По-видимому я смотрел очень пристально. Белобрысый, недоуменно застыв с поднятой ногой, уставился на меня. Мне стало неловко и я сказал:
— Извините меня, пожалуйста. Это просто профессиональный интерес. Я хирург и не могу понять, зачем мог понадобиться такой разрез.
— Entschuldigt, bitte, ich ferstehe nicht russisch{4}. Так. Понятно. Немец. Я замолчал. Наступила неловкая пауза.
— Operation. Patella{5}, — ткнул себя в ногу белобрысый. Профессиональный интерес оказался сильнее возникших на войне и прочно устоявшихся эмоций. Я превозмог себя и заговорил с ним на своем невозможном школьно-военно-немецком языке.
Долговязый рассказал, что его после тяжелого ранения оперировал профессор Белер.
— Lorenz Boeler?
— О, ja,ja! Professor Lorernz Boeler.
Крепыш на первых порах нетерпеливо топтался в лабиринте, ожидая, когда освободится кабина. Сейчас он смотрел на нас с явным интересом..
— Что? Друзья? Демократические немцы? Я кивнул.
— Блядь буду, если вы друг друга не подранили.
Конечно, он ляпнул. Но просто так, на всякий случай я спросил белобрысого, когда он был ранен. В августе 1944-го, ответил немец.
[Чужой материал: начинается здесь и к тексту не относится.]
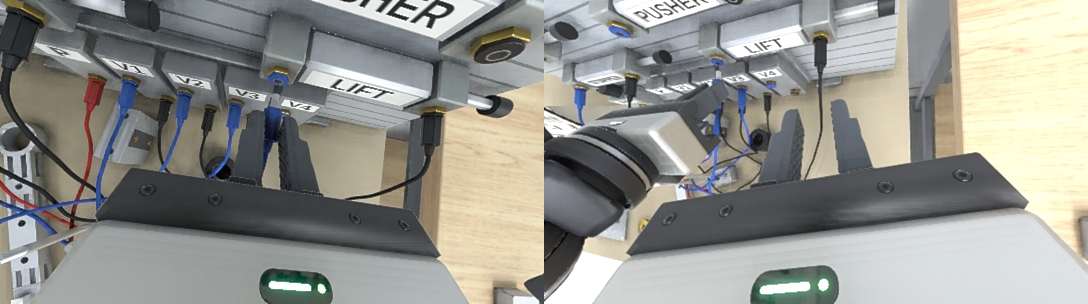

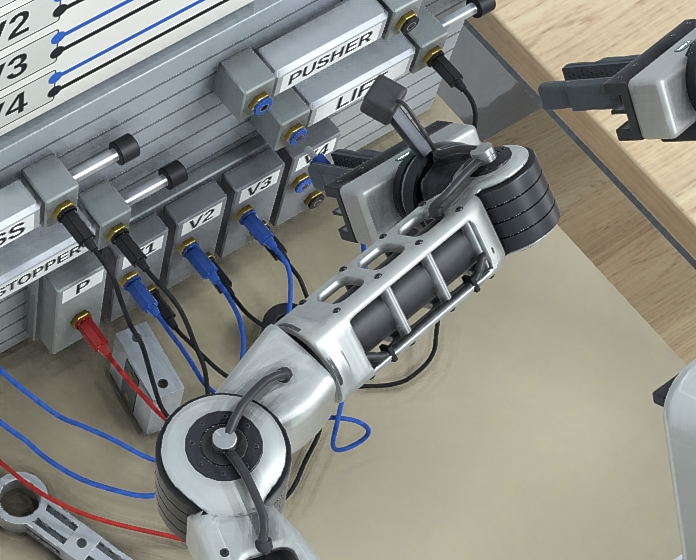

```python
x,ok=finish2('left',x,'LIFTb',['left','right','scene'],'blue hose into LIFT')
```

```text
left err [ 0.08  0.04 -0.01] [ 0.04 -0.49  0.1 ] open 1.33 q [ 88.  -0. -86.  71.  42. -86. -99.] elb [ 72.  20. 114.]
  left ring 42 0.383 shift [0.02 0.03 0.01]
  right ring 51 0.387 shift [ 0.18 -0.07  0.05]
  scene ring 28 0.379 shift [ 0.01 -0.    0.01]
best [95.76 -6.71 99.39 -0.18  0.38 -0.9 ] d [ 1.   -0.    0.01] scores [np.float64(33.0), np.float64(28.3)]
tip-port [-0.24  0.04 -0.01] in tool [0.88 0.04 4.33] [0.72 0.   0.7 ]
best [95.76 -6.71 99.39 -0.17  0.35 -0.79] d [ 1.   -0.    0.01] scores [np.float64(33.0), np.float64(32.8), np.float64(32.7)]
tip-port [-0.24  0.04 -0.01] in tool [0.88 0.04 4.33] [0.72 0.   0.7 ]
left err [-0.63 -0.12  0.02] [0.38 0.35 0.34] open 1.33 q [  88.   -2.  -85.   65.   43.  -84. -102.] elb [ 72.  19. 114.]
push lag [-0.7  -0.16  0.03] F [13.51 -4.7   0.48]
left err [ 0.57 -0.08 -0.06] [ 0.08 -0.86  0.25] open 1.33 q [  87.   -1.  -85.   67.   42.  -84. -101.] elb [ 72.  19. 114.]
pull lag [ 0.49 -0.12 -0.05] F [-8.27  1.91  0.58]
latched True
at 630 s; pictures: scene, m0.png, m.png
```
Я спросил, где? И услышал — в Литве, Жвирждайцы. И уже почему-то с замирающим сердцем я спросил:
— Du bist Panzerschutzer? — Ja, ja!- Artsturm? — Ja, naturlich, «Ferdinand»!{6} — Слушай, блядь буду, вы друг друга подранили! Друзья ... — крепыш смачно с завихрениями матюкнулся.
Белобрысый спросил меня, воевал ли я тоже. Я мог бы ответить, что знаю даже знак и номер на его машине. Что помню секунду, когда подкалиберный снаряд звезданул в левый борт его «Фердинанда». Что не понимаю, каким образом он жив. Потому что из его «Фердинанда» рванулось пламя и черный столб дыма ввинтился в серое литовсое небо и замер неподвижно. И я не заметил, что кому-нибудь удалось выскочить из горящей самоходки. Но он стоял передо мной. Он спрашивал. А я застыл в кабине из красного пластика и молчал. Я чувствовал, что кровь отлила от головы. Так она всегда отливает, когда мне кажется, что осколок вдруг зашевелился под черепом.
Нет, он меня не «подранил». Это уже потом, в Пруссии, под Кенигсбергом.
Я кивнул и сказал, что ранен под Кенигсбергом. Мне почему-то не хотелось рассказывать, где еще я был ранен.
Он выкрутил плавки, попрощался и вышел из кабины. Долго еще над пустеющим пляжем, пока, прихрамывая, удалялась долговязая фигура, раздавалось его бодрое «Auf wiederschein!» Уже ушел, отматюкавшись, крепыш. А я все еще почему-то оставлся в кабине.
Вместо пустующего пляжа я увидел, как от Немана мы поднимаемся по узкой лощине. По такой узкой, что на моем танке, который шел первым, завалилась правая гусеница, и нам под огнем пришлось натягивать ее. Добро, десантники выскочили наверх, в нескошенную рожь и прикрыли нас, пока мы подкапывали склон и возились с гусеницей. А потом за полем, не этим, вторым или пятым выехали на дорогу, на брусчатку, и четыре танка в колонне понеслись к фольварку. А еще два танка пошли правее, в низинку, которая оказалась болотом. Одна машина была рыжего Коли Букина, а вторая — уже не помню чья. Колю помню, потому что в училище наши койки стояли почти рядом. Рыжый был славным парнем. И всегда ему не везло.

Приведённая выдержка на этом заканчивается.